The lad, whos name escapes me, (lets call him Sally The Dumptruck) is pushing 30. STD has never had a kiss, let alone a date before. His Personal Trainer decided it was time to throw him in the deep end and mingle with people of the opposite sex.

After attending some short “dating for dummies” courses, STD tucked his loose skin into his underpants, slipped into his number 1′s, doused himself in Old Spice and beelined to Pearl, the hive for the nights MEOW gathering.

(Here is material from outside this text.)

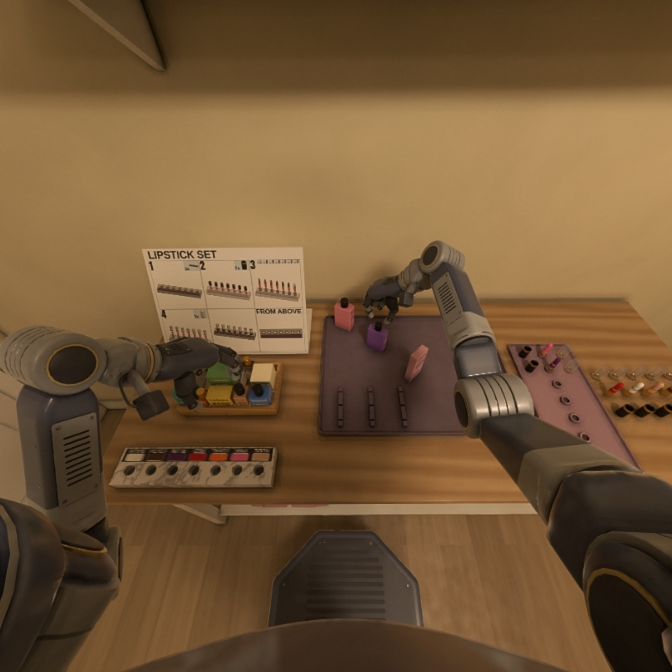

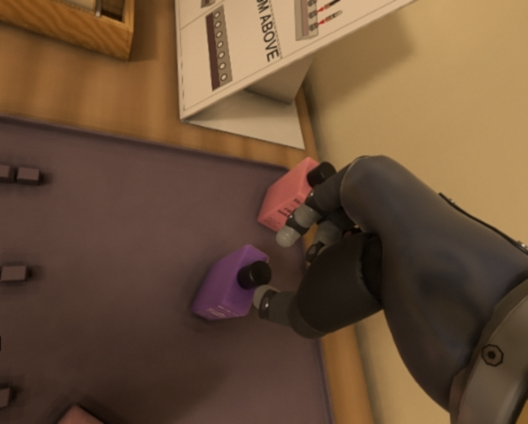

STD struggled. He forgot to bring the most important thing… game. After leaving twice to get fresh air, STD managed to strike up a conversation with 2 cougars. “I’m guessing you are both in your mid-30′s” was STD’s pick up line. These mid 50′s ladies were taken aback by his complement (they missed the blatant lie) and it looked like STD was making good headway.  STD’s handbrake however was, once again, his game. This time he left and did not return.

STD aside, the quality of woman at the MEOW gathering was something else! Whether they showed up for the younger men or their chance to get their well waited break on TV I’m not sure. To be honest, I was left both slightly turned on and inspired to host a MEOW gathering right here in God’s own.

So, here is my request to you WIRB readers:  Pinch your mum’s and/or older sisters phone, send out mass text’s to their single, but not limited to single, friends and lets organise a MEOW night. And lets face it, you’re not a man ’til you get your Cougar wings!

P.S. Sally The Dumptruck eventually lost his virginty. He almost got a foursome too the tinny prick!!